4      Apart from his initial employment, until September 1998, Lalonde was employed as a helper and subsequently as an installer. In September 1998, he was laid off due to lack of work. It appears, however, that Lalonde and the Employer agreed to continue to employ him in the shop. He continued to work in the shop, apart from occasional installation work at the installer’s rate, until his termination on December 11. Lalonde came to work on December 10, 1998. He was supposed to be going out on an installation job that morning.
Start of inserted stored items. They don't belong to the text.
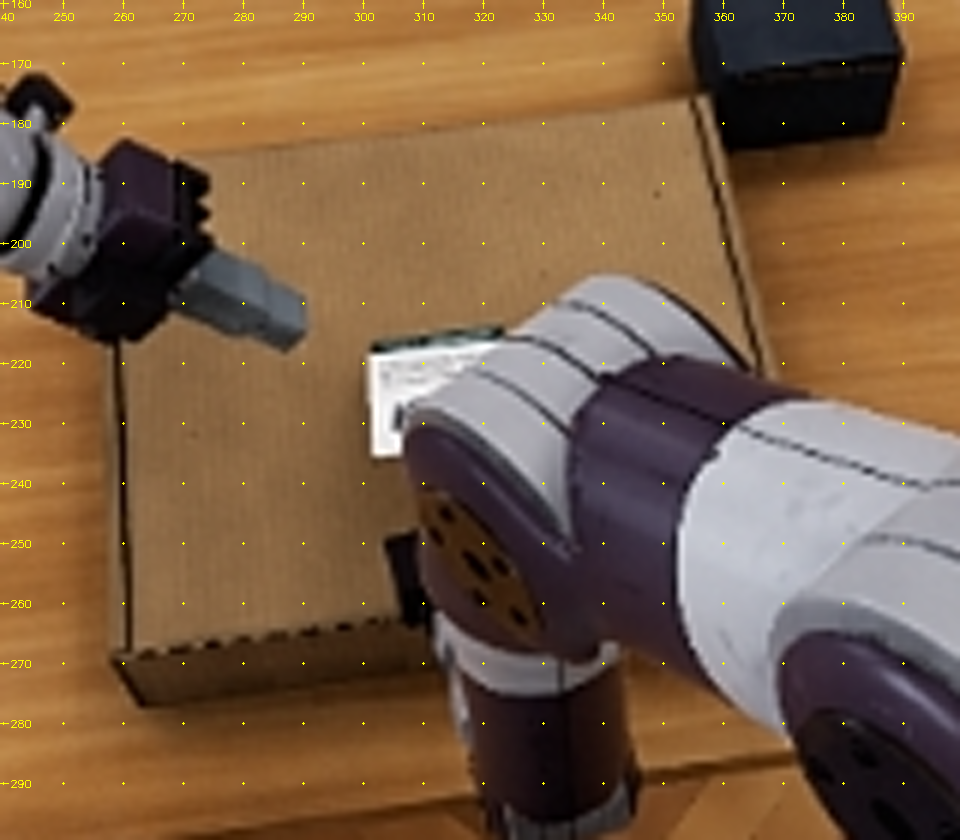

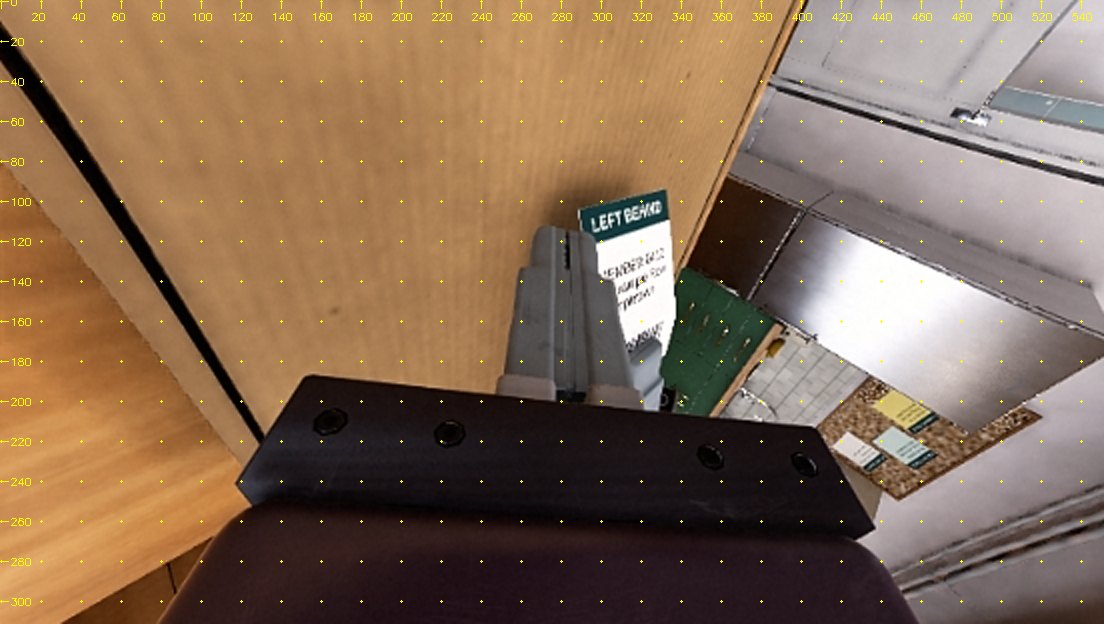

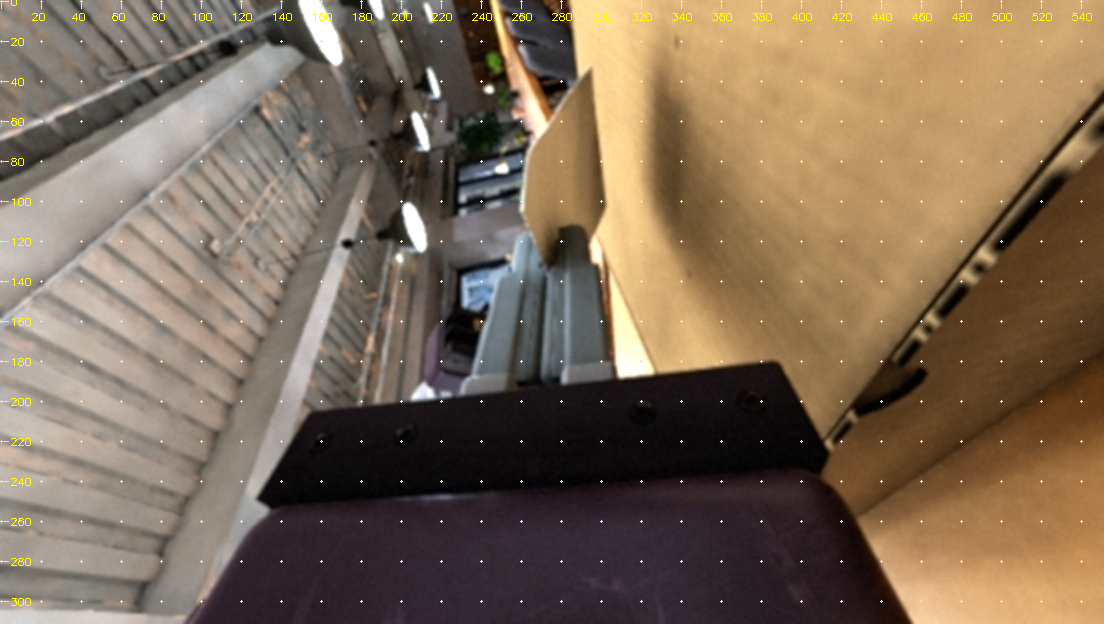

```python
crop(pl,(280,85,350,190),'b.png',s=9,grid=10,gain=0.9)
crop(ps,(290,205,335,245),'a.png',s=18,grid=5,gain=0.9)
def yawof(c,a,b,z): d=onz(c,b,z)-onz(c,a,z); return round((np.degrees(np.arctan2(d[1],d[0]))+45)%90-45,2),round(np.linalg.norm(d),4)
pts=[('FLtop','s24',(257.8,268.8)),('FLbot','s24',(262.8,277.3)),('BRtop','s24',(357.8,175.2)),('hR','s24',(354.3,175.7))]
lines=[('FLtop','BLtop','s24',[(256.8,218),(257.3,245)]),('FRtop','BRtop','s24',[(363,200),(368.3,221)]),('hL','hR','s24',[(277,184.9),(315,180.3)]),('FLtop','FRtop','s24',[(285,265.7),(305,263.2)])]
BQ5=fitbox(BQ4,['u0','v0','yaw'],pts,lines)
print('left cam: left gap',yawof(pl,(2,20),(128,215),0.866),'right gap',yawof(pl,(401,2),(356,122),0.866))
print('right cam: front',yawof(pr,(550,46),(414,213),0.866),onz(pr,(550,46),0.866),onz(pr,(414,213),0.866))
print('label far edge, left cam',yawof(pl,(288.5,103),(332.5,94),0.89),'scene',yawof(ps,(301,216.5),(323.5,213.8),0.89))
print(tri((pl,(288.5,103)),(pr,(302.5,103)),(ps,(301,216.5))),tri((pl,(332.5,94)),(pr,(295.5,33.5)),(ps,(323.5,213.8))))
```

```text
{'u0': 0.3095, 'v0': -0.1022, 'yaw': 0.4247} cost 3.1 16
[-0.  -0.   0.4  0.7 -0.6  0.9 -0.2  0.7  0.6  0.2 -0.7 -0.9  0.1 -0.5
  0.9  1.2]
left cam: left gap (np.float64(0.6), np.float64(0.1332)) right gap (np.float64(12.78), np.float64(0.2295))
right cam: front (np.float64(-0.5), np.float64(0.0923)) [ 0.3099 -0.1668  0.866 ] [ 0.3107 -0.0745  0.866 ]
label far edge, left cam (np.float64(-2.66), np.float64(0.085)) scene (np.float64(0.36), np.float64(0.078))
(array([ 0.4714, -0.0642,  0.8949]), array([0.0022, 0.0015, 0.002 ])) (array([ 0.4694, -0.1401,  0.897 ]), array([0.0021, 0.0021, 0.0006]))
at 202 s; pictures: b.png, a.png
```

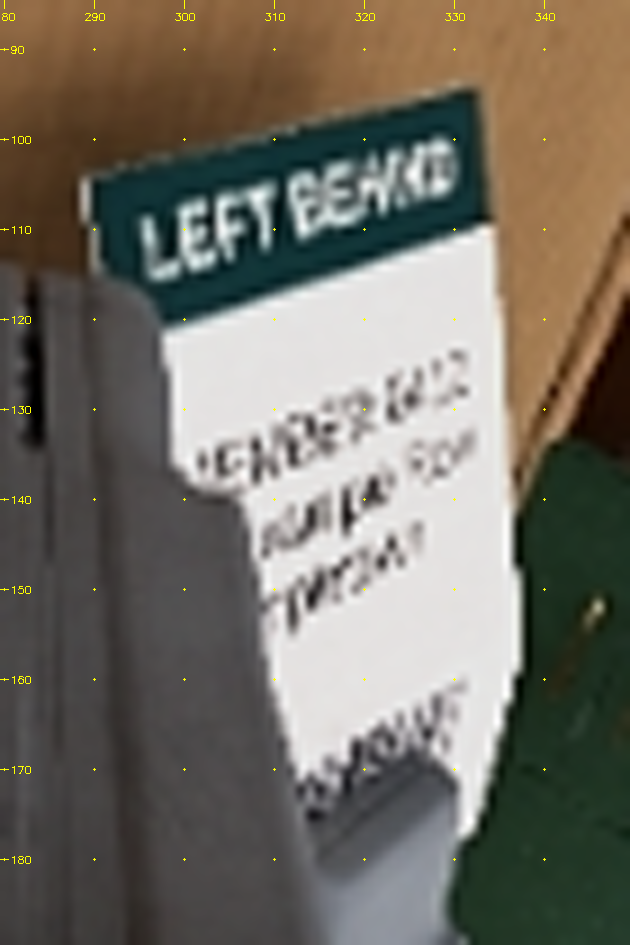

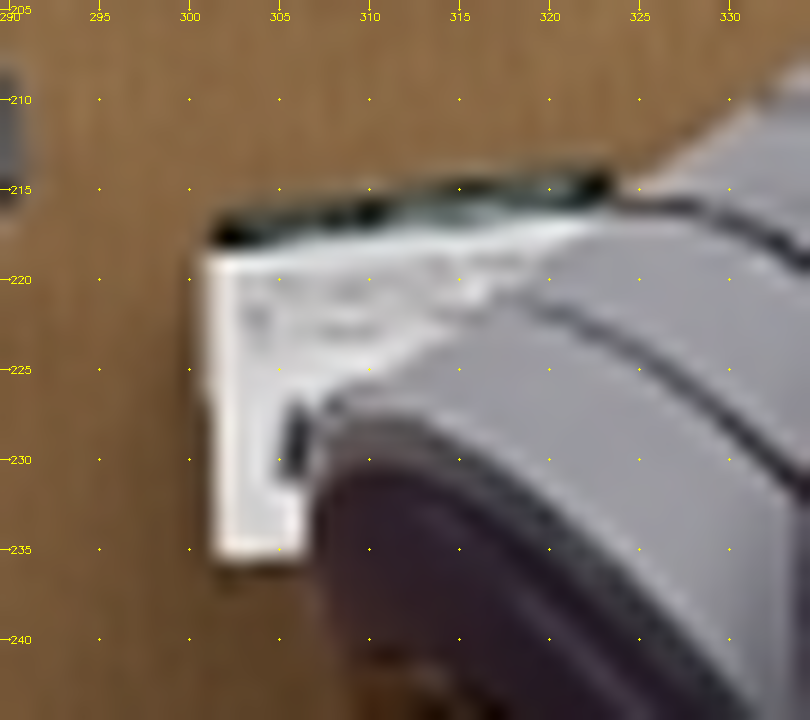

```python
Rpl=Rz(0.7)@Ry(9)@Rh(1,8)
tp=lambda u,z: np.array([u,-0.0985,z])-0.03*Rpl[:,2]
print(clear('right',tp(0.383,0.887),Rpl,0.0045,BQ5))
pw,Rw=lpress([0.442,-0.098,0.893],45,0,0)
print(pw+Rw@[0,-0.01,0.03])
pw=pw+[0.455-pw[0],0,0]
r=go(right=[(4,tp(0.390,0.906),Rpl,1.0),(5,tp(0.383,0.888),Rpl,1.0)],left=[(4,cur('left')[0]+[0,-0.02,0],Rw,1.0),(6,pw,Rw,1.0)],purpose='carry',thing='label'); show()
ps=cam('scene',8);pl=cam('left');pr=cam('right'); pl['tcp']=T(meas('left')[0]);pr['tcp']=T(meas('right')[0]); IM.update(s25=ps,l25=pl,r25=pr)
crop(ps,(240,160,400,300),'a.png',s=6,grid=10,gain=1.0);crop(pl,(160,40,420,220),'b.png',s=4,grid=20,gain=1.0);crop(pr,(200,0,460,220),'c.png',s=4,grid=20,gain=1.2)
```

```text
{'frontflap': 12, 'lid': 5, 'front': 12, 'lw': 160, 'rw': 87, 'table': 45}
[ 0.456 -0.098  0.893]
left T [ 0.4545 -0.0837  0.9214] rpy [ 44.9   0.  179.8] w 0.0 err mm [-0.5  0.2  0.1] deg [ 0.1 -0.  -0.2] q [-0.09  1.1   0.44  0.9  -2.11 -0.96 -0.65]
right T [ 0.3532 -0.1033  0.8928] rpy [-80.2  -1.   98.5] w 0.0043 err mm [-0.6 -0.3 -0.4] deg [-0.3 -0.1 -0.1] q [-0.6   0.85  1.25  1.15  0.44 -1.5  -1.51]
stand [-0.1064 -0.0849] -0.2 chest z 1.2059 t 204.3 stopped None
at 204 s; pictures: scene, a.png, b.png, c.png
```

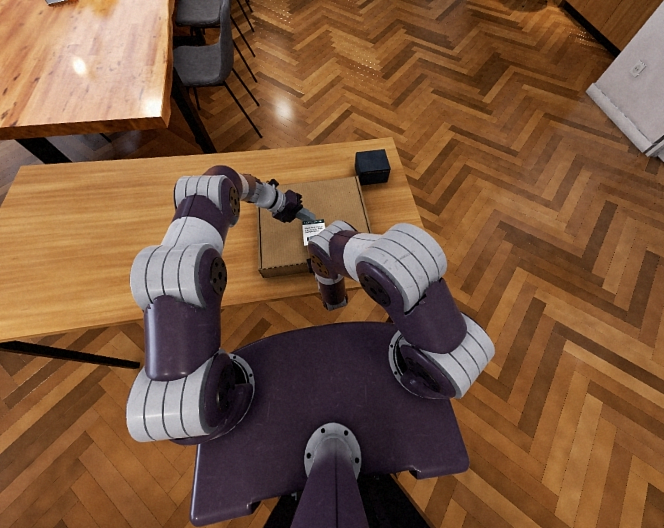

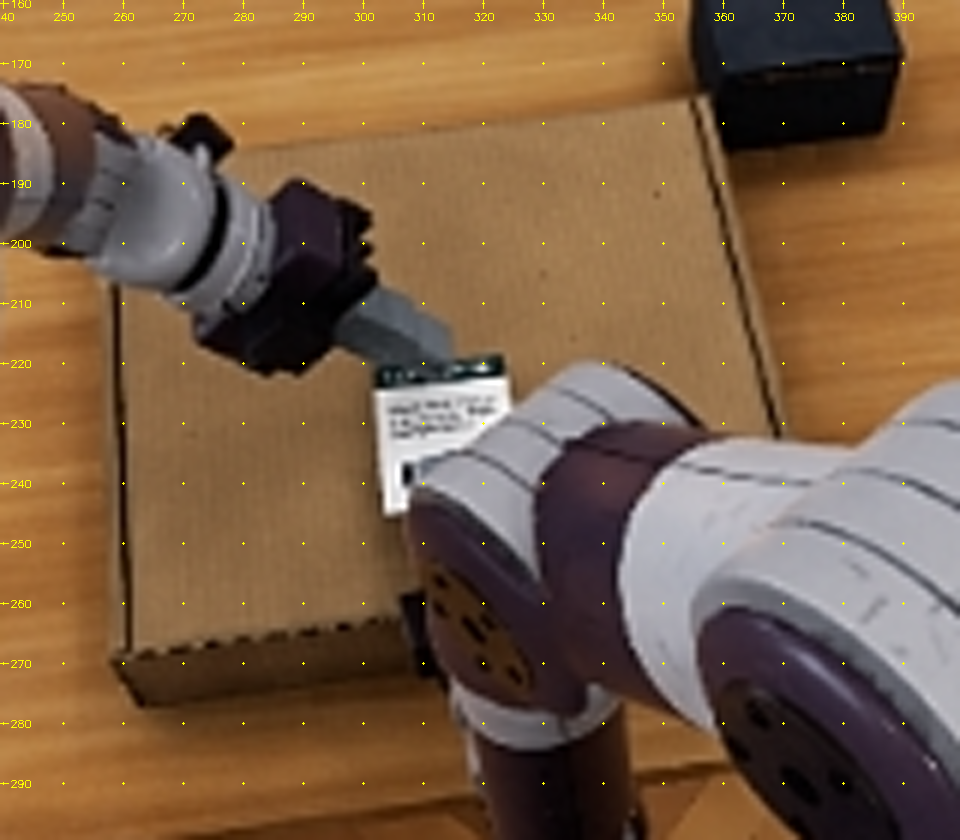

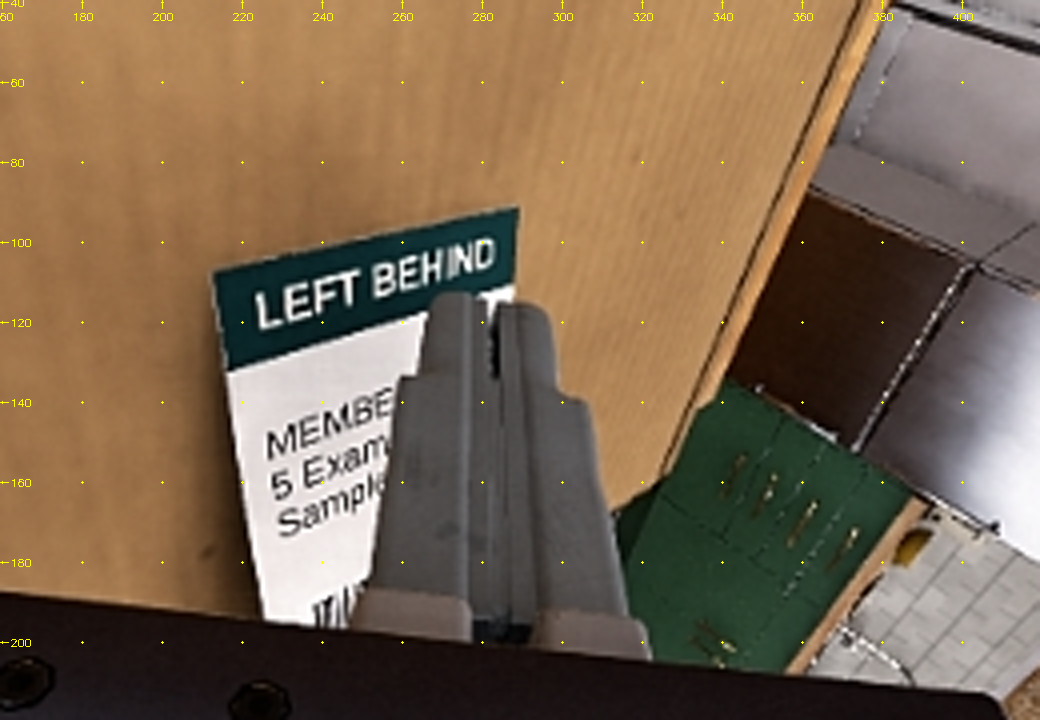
However, according to the Employer, when Lalonde found out that he was not installing that day, but was going to work in the shop that day, he went home, telling another employee that he “was going home to clean his apartment”. Lalonde testified that he had a “sore arm and told the Employer that he wanted to go home and rest his arm”. The next day, December 11, the Employer terminated his employment.

 

5      The Employer asserts that Lalonde quit when he left work on December 10. In any event, the Employer says that it had cause for terminating Lalonde’s employment on December 11.

 

6      With respect to the first issue, whether Lalonde resigned, the Tribunal and the courts have recognized that a resignation given in the heat of an argument may not be valid. I agree with the adjudicator in RTO (Rentown) Inc., BC EST #D409/97:

”Both the common law courts and labour arbitrators have refused to rigidly hold an employee to their “resignation” when the resignation was given in the heat of argument. To be a valid and subsisting resignation, the employee must clearly have communicated, by word or deed, an intention to terminate their employment relationship and, further, that intention must have been confirmed by some subsequent conduct. In short, an “outside” observer must be satisfied that the resignation was freely and voluntarily and represented the employee’s true intention at the time it was given.”

 

7      Even if I accept the Employer’s version of the events, essentially that Lalonde was upset because he was reassigned from the installation job to shop work, and went home, I do not agree that Lalonde quit his employment. He clearly expected to come back to work the following day. He was told he was terminated when he came to work.

 

8      The issue of cause for termination was, in my view, an afterthought. There was evidence of discipline for failure to follow instructions, uncooperative attitude towards co-workers, unsafe work practices (from late September 1998) and other disciplinary letters from 1997, which I accept. There was no evidence that the Employer intended to terminate his employment except for the events on December 10.

 

9      In the result, except as noted, the appeal is dismissed.

 

ORDER

 

10      Pursuant to Section 115 of the Act, I order that Determination in this matter, dated August 30, 1999 be varied and confirmed, to the extent that the names of Altech Aluminum Products Ltd. and Altech Custom Coaters Ltd. be struck from the Determination.